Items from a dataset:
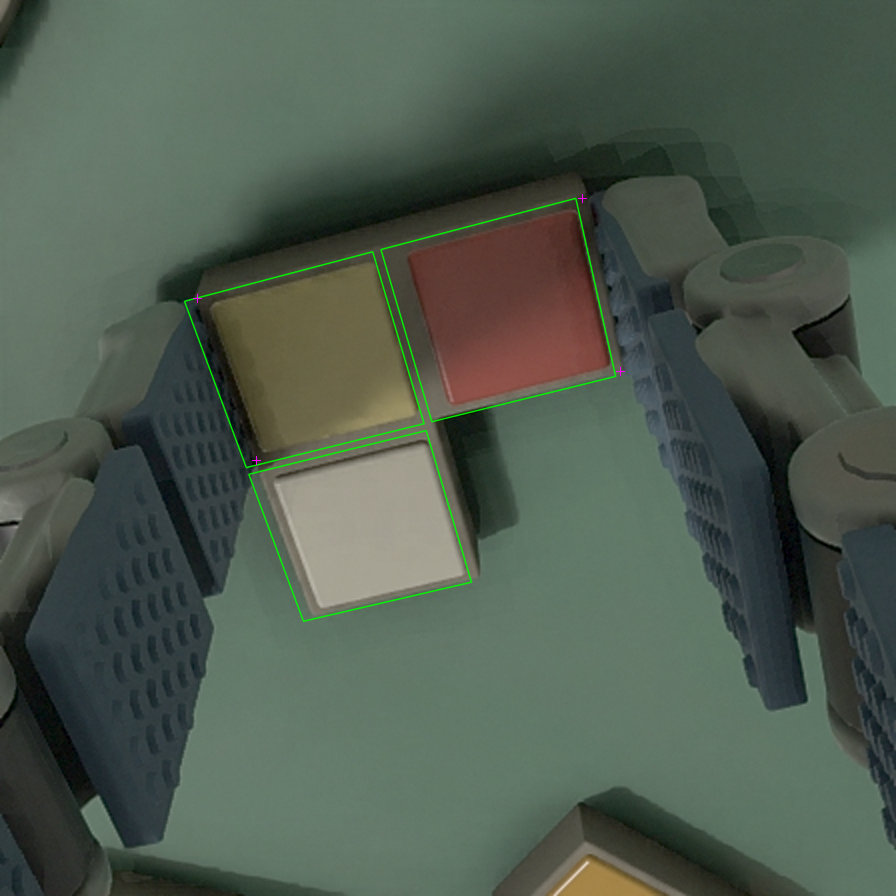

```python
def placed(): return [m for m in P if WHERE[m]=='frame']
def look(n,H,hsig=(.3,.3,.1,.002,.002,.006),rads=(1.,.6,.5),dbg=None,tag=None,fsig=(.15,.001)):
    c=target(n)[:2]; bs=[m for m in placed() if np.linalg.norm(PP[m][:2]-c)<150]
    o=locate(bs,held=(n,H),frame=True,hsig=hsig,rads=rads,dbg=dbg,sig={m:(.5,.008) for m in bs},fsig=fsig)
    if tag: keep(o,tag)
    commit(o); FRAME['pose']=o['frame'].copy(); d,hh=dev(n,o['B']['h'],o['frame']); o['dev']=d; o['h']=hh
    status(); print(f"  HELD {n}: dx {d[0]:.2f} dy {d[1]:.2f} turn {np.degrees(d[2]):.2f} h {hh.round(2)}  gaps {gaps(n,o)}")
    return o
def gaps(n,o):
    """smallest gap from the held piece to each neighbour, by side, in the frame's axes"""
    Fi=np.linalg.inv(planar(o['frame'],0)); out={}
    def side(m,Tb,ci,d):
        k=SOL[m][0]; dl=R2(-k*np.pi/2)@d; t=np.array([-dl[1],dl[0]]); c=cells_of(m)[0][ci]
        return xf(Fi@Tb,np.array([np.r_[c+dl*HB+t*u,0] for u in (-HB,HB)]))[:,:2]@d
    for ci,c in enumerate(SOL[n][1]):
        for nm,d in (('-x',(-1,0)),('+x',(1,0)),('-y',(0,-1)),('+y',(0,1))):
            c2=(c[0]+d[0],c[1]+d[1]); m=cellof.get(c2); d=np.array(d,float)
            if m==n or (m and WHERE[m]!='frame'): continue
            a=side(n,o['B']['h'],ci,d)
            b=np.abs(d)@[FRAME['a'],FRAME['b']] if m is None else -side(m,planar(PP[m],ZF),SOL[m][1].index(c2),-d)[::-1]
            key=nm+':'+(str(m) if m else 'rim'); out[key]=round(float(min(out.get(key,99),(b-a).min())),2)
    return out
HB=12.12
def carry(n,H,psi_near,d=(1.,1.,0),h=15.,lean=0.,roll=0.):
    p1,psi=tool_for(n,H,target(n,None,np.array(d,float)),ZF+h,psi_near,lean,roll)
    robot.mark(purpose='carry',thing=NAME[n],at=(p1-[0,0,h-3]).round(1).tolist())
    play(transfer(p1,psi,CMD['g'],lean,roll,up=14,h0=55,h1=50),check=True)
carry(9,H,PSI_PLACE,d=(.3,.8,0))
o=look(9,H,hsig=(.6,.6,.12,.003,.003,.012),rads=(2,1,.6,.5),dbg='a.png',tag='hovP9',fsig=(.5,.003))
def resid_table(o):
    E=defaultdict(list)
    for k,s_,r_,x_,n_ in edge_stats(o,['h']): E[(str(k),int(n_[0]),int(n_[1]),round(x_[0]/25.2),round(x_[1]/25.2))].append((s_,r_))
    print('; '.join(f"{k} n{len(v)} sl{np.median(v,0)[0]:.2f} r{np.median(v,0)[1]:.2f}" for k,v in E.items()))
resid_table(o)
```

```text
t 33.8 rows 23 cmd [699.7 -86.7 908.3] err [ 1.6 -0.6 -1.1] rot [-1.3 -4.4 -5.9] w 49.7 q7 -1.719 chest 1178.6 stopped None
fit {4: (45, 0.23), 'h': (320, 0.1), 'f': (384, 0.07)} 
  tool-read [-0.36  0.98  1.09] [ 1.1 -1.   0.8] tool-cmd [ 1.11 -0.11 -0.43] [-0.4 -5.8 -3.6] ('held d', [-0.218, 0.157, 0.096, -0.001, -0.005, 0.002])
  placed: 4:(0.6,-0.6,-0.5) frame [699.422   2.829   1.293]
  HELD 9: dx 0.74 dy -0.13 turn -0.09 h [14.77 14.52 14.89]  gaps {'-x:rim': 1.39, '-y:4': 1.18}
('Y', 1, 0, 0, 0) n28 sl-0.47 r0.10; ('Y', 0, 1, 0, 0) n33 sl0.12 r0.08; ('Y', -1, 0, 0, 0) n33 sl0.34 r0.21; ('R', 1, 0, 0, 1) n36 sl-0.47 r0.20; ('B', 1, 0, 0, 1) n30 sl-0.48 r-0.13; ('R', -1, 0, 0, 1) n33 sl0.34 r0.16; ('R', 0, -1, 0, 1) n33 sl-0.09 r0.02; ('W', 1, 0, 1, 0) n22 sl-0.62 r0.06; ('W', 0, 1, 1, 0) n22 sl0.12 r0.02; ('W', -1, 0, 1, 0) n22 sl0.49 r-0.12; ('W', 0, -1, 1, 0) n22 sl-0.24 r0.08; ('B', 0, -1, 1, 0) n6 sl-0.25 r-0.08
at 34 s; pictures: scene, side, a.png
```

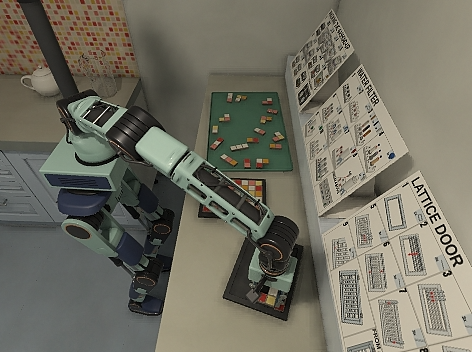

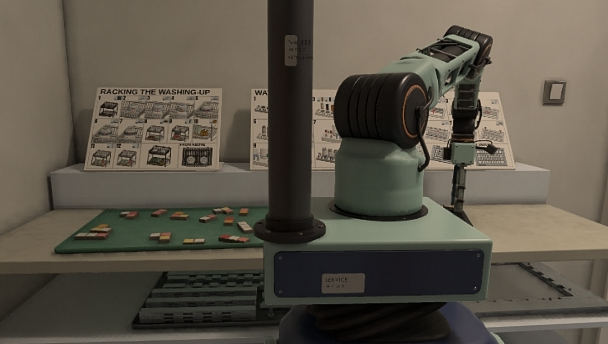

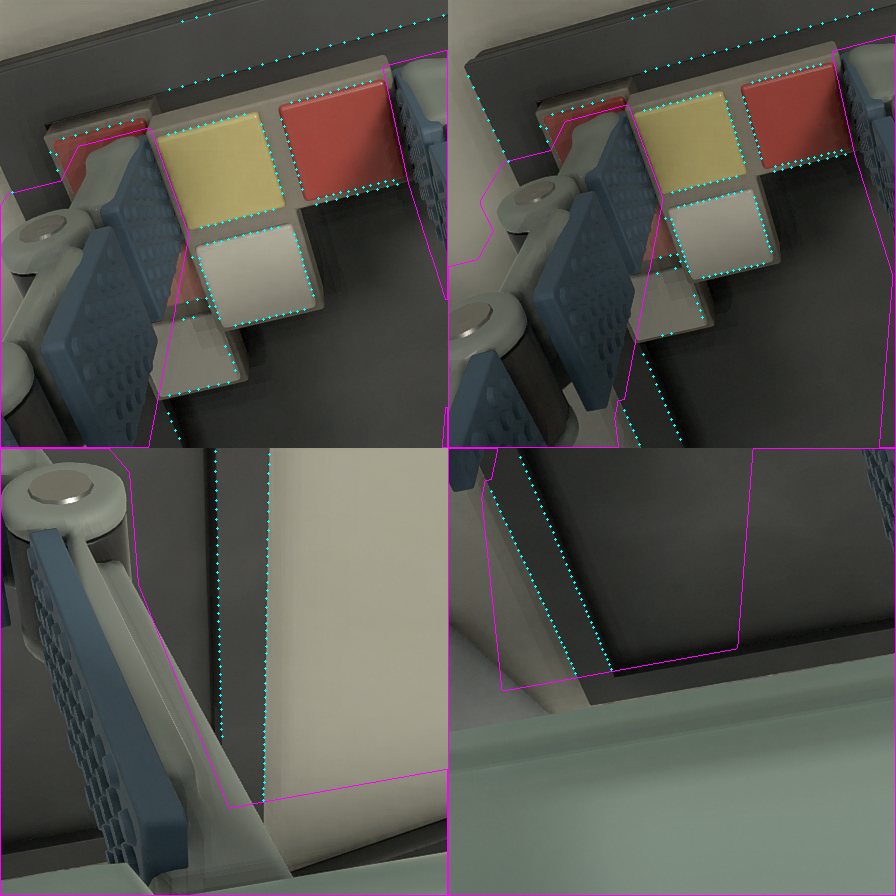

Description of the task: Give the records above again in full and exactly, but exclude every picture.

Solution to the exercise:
```python
def placed(): return [m for m in P if WHERE[m]=='frame']
def look(n,H,hsig=(.3,.3,.1,.002,.002,.006),rads=(1.,.6,.5),dbg=None,tag=None,fsig=(.15,.001)):
    c=target(n)[:2]; bs=[m for m in placed() if np.linalg.norm(PP[m][:2]-c)<150]
    o=locate(bs,held=(n,H),frame=True,hsig=hsig,rads=rads,dbg=dbg,sig={m:(.5,.008) for m in bs},fsig=fsig)
    if tag: keep(o,tag)
    commit(o); FRAME['pose']=o['frame'].copy(); d,hh=dev(n,o['B']['h'],o['frame']); o['dev']=d; o['h']=hh
    status(); print(f"  HELD {n}: dx {d[0]:.2f} dy {d[1]:.2f} turn {np.degrees(d[2]):.2f} h {hh.round(2)}  gaps {gaps(n,o)}")
    return o
def gaps(n,o):
    """smallest gap from the held piece to each neighbour, by side, in the frame's axes"""
    Fi=np.linalg.inv(planar(o['frame'],0)); out={}
    def side(m,Tb,ci,d):
        k=SOL[m][0]; dl=R2(-k*np.pi/2)@d; t=np.array([-dl[1],dl[0]]); c=cells_of(m)[0][ci]
        return xf(Fi@Tb,np.array([np.r_[c+dl*HB+t*u,0] for u in (-HB,HB)]))[:,:2]@d
    for ci,c in enumerate(SOL[n][1]):
        for nm,d in (('-x',(-1,0)),('+x',(1,0)),('-y',(0,-1)),('+y',(0,1))):
            c2=(c[0]+d[0],c[1]+d[1]); m=cellof.get(c2); d=np.array(d,float)
            if m==n or (m and WHERE[m]!='frame'): continue
            a=side(n,o['B']['h'],ci,d)
            b=np.abs(d)@[FRAME['a'],FRAME['b']] if m is None else -side(m,planar(PP[m],ZF),SOL[m][1].index(c2),-d)[::-1]
            key=nm+':'+(str(m) if m else 'rim'); out[key]=round(float(min(out.get(key,99),(b-a).min())),2)
    return out
HB=12.12
def carry(n,H,psi_near,d=(1.,1.,0),h=15.,lean=0.,roll=0.):
    p1,psi=tool_for(n,H,target(n,None,np.array(d,float)),ZF+h,psi_near,lean,roll)
    robot.mark(purpose='carry',thing=NAME[n],at=(p1-[0,0,h-3]).round(1).tolist())
    play(transfer(p1,psi,CMD['g'],lean,roll,up=14,h0=55,h1=50),check=True)
carry(9,H,PSI_PLACE,d=(.3,.8,0))
o=look(9,H,hsig=(.6,.6,.12,.003,.003,.012),rads=(2,1,.6,.5),dbg='a.png',tag='hovP9',fsig=(.5,.003))
def resid_table(o):
    E=defaultdict(list)
    for k,s_,r_,x_,n_ in edge_stats(o,['h']): E[(str(k),int(n_[0]),int(n_[1]),round(x_[0]/25.2),round(x_[1]/25.2))].append((s_,r_))
    print('; '.join(f"{k} n{len(v)} sl{np.median(v,0)[0]:.2f} r{np.median(v,0)[1]:.2f}" for k,v in E.items()))
resid_table(o)
```

```text
t 33.8 rows 23 cmd [699.7 -86.7 908.3] err [ 1.6 -0.6 -1.1] rot [-1.3 -4.4 -5.9] w 49.7 q7 -1.719 chest 1178.6 stopped None
fit {4: (45, 0.23), 'h': (320, 0.1), 'f': (384, 0.07)} 
  tool-read [-0.36  0.98  1.09] [ 1.1 -1.   0.8] tool-cmd [ 1.11 -0.11 -0.43] [-0.4 -5.8 -3.6] ('held d', [-0.218, 0.157, 0.096, -0.001, -0.005, 0.002])
  placed: 4:(0.6,-0.6,-0.5) frame [699.422   2.829   1.293]
  HELD 9: dx 0.74 dy -0.13 turn -0.09 h [14.77 14.52 14.89]  gaps {'-x:rim': 1.39, '-y:4': 1.18}
('Y', 1, 0, 0, 0) n28 sl-0.47 r0.10; ('Y', 0, 1, 0, 0) n33 sl0.12 r0.08; ('Y', -1, 0, 0, 0) n33 sl0.34 r0.21; ('R', 1, 0, 0, 1) n36 sl-0.47 r0.20; ('B', 1, 0, 0, 1) n30 sl-0.48 r-0.13; ('R', -1, 0, 0, 1) n33 sl0.34 r0.16; ('R', 0, -1, 0, 1) n33 sl-0.09 r0.02; ('W', 1, 0, 1, 0) n22 sl-0.62 r0.06; ('W', 0, 1, 1, 0) n22 sl0.12 r0.02; ('W', -1, 0, 1, 0) n22 sl0.49 r-0.12; ('W', 0, -1, 1, 0) n22 sl-0.24 r0.08; ('B', 0, -1, 1, 0) n6 sl-0.25 r-0.08
at 34 s; pictures: scene, side, a.png
```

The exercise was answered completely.